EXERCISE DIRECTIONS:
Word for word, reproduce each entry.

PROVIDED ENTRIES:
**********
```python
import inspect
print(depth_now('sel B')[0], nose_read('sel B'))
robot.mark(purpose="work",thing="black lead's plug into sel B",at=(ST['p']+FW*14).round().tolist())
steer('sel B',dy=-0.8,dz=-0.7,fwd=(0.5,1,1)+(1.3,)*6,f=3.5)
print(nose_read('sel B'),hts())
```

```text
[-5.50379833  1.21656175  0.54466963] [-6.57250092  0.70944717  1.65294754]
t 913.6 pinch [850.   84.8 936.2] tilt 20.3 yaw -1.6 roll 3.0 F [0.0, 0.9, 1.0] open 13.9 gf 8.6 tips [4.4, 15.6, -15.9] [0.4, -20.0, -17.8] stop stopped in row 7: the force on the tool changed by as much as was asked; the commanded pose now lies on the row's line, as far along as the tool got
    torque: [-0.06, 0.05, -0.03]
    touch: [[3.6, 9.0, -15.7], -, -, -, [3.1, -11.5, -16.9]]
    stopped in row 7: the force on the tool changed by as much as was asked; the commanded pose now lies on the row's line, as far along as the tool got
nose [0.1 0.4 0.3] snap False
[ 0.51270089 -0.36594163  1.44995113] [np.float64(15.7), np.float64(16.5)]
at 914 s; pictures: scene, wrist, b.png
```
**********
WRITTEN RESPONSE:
```python
import inspect
print(depth_now('sel B')[0], nose_read('sel B'))
robot.mark(purpose="work",thing="black lead's plug into sel B",at=(ST['p']+FW*14).round().tolist())
steer('sel B',dy=-0.8,dz=-0.7,fwd=(0.5,1,1)+(1.3,)*6,f=3.5)
print(nose_read('sel B'),hts())
```

```text
[-5.50379833  1.21656175  0.54466963] [-6.57250092  0.70944717  1.65294754]
t 913.6 pinch [850.   84.8 936.2] tilt 20.3 yaw -1.6 roll 3.0 F [0.0, 0.9, 1.0] open 13.9 gf 8.6 tips [4.4, 15.6, -15.9] [0.4, -20.0, -17.8] stop stopped in row 7: the force on the tool changed by as much as was asked; the commanded pose now lies on the row's line, as far along as the tool got
    torque: [-0.06, 0.05, -0.03]
    touch: [[3.6, 9.0, -15.7], -, -, -, [3.1, -11.5, -16.9]]
    stopped in row 7: the force on the tool changed by as much as was asked; the commanded pose now lies on the row's line, as far along as the tool got
nose [0.1 0.4 0.3] snap False
[ 0.51270089 -0.36594163  1.44995113] [np.float64(15.7), np.float64(16.5)]
at 914 s; pictures: scene, wrist, b.png
```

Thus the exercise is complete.